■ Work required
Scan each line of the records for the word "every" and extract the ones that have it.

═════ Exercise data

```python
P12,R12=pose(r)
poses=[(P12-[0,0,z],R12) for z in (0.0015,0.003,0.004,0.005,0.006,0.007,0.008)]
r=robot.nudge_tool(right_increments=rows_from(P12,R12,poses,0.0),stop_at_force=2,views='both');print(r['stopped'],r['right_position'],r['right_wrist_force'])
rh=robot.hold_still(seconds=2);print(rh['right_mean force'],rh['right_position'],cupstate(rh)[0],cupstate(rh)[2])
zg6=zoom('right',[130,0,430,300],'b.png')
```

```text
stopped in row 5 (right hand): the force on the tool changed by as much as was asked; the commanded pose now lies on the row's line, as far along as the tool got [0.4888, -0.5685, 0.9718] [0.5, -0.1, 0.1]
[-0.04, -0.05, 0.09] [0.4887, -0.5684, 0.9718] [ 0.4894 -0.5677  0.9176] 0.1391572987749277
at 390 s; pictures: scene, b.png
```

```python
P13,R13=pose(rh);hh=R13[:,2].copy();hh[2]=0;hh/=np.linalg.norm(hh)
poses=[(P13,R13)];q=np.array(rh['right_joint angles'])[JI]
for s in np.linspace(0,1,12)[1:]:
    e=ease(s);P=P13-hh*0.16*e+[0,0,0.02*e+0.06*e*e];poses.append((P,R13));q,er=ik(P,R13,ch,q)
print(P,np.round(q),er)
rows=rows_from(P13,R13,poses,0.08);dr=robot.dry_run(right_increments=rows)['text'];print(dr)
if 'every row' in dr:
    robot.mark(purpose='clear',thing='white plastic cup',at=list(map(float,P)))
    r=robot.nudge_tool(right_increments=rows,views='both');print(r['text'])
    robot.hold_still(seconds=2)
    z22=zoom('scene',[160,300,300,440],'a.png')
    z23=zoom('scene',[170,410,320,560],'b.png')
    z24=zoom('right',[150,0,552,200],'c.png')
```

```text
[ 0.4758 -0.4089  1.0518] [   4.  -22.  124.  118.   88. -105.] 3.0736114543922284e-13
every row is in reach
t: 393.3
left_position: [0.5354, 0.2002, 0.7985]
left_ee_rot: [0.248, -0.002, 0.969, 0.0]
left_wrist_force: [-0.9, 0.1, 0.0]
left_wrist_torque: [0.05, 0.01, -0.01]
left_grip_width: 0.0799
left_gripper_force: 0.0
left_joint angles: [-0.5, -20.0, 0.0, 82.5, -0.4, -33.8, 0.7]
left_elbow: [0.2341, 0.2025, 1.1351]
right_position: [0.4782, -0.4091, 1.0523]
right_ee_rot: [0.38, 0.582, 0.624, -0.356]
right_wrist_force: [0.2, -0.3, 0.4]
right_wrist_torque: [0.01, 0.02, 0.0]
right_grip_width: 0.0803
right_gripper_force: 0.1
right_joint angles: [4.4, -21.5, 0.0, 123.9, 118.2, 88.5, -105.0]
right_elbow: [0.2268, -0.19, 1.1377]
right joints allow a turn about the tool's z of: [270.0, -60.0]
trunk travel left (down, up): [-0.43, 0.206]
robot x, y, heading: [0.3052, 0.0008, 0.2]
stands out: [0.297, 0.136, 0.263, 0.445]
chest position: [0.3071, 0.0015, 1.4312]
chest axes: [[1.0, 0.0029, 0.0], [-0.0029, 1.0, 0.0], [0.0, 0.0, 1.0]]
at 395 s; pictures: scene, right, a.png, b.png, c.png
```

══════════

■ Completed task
if 'every row' in dr:
every row is in reach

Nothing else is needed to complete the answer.